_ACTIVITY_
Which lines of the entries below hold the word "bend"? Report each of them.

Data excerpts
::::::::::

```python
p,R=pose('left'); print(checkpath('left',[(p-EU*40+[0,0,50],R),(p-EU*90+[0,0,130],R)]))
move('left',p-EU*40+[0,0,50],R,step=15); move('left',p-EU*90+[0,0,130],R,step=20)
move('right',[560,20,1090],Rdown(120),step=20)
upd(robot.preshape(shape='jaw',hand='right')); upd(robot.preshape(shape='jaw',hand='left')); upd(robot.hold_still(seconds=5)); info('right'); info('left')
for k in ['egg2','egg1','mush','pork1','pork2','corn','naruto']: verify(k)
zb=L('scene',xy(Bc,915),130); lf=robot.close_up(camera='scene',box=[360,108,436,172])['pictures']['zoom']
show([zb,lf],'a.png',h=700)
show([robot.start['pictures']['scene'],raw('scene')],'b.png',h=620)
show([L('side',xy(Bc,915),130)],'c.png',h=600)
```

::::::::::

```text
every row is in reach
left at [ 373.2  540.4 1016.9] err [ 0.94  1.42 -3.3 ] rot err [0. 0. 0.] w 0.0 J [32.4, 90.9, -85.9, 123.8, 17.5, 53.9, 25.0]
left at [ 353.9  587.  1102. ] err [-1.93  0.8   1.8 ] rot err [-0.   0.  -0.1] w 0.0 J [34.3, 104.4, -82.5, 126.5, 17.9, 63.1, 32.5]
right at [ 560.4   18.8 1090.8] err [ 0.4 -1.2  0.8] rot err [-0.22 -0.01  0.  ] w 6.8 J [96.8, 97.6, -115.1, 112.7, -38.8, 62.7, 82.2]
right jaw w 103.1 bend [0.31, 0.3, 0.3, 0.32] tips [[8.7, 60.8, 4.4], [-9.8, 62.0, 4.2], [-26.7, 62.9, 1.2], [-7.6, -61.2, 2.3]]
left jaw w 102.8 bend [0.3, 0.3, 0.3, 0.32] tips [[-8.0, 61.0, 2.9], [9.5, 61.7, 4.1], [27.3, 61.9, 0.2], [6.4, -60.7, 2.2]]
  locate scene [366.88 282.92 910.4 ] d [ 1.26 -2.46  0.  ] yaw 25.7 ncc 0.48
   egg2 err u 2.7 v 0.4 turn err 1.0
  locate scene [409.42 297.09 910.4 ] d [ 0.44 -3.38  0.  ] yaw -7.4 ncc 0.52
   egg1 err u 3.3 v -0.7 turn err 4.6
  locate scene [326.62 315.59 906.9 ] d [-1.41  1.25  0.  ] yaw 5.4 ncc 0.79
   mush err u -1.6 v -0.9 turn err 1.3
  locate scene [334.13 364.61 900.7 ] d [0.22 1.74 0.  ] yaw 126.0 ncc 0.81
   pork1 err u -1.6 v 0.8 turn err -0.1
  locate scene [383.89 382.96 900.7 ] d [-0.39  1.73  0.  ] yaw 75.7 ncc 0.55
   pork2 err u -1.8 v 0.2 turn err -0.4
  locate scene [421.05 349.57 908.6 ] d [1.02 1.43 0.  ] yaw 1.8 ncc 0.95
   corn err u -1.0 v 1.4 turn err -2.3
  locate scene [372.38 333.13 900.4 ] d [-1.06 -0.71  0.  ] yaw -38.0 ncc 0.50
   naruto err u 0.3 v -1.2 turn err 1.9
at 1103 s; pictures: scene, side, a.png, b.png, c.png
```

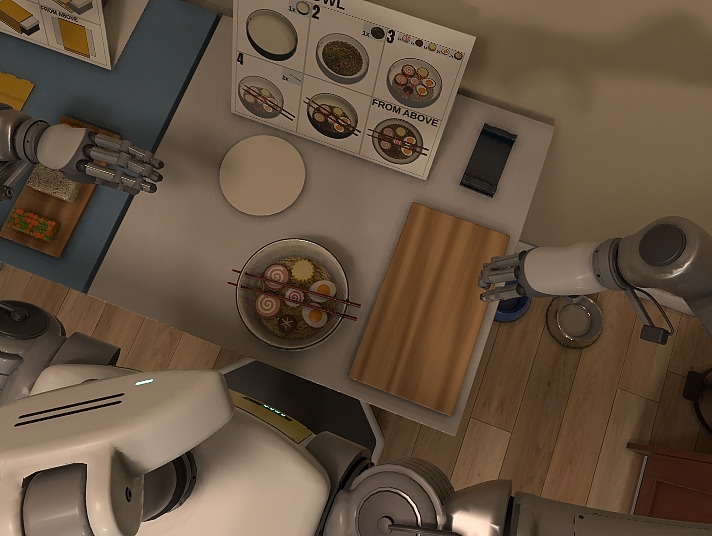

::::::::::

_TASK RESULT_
right jaw w 103.1 bend [0.31, 0.3, 0.3, 0.32] tips [[8.7, 60.8, 4.4], [-9.8, 62.0, 4.2], [-26.7, 62.9, 1.2], [-7.6, -61.2, 2.3]]
left jaw w 102.8 bend [0.3, 0.3, 0.3, 0.32] tips [[-8.0, 61.0, 2.9], [9.5, 61.7, 4.1], [27.3, 61.9, 0.2], [6.4, -60.7, 2.2]]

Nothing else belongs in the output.